Çocuklarda obeziteye dikkat!

‘Çocuklarda obezite ve diyabetin riskleri’nin tartışıldığı panelde, ebeveynlere hastalıkla ilgili önemli tavsiyelerde bulunuldu.

23 Mayıs 2012 - 15:40

Çocuklarda obezite ve diyabetin riskleri’nin tartışıldığı panelde, ebeveynlere hastalıkla ilgili önemli tavsiyelerde bulunuldu.

Lions Ata Evi’nde 11 Nisan Çarşamba günü, “çocuklarda obezite ve diyabetin riskleri”nin tartışıldığı bir panel yapıldı. Ataşehir okullarındaki obez ve diyabetli çocuklar ile velilerine yönelik bu panele; çocuk endokrinologu Prof. Dr. Hülya Günöz, çocuk Diyetisyeni Muazzez Garipağaoğlu ve çocuk psikologu Hülya Toparlak konuşmacı olarak katıldı.

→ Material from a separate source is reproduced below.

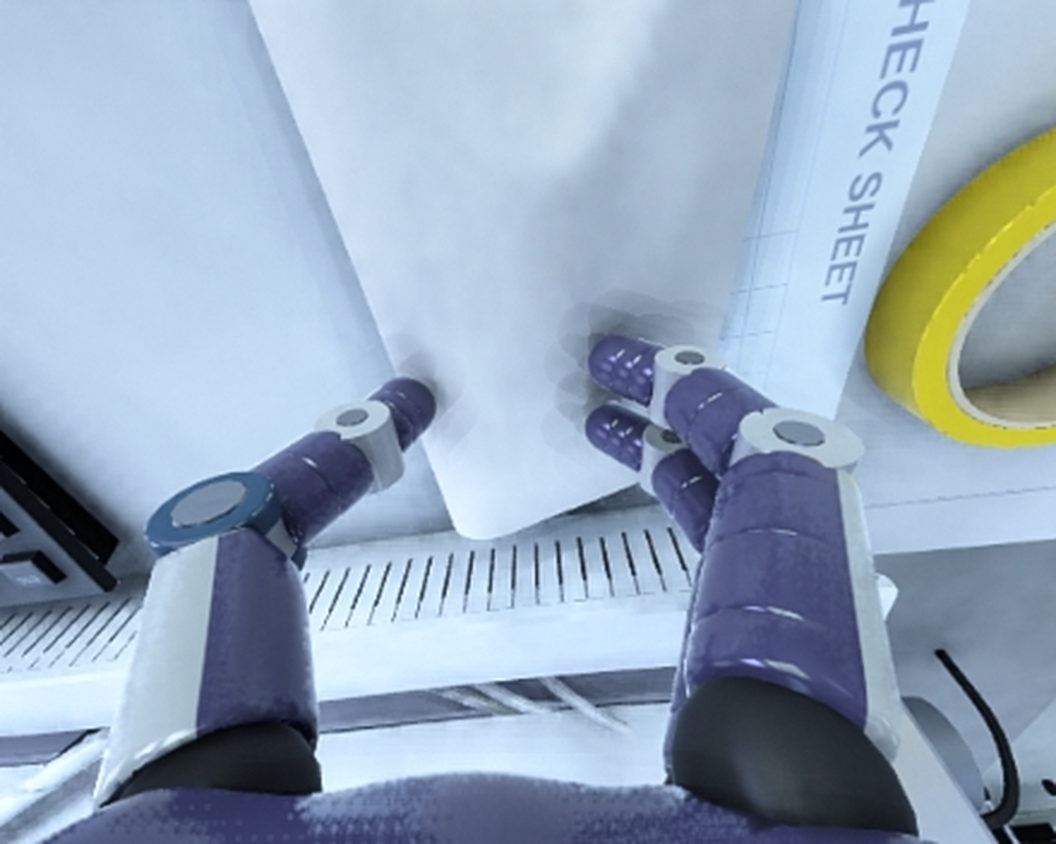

Hülya Günöz 0-1 yaş arasının en hızlı büyüme süreci olduğunu, alınan kalorinin yüzde 20’sinin büyüme için harcandığını, bu dönemdeki yağ dokusunun vücut ağılığının yüzde 28’i olduğunu anlattı. Süt bebekliği sayılan 0-1 yaş arasında biberonla beslenme ve çocuğu biberonu bitirmek için zorlamanın, katı ve kalorili gıdalara erken geçmenin, yağ ve şekerden zengin beslenmenin bebekte yağ dokusunu hızla artırdığını ve bu fazlalığın kalıcı olma riskinin yüksek olduğunu vurgulayan Günöz, bebeklik döneminde çocuğu zorlayarak aşırı beslemenin yanlışlığı konusunda anneleri uyardı.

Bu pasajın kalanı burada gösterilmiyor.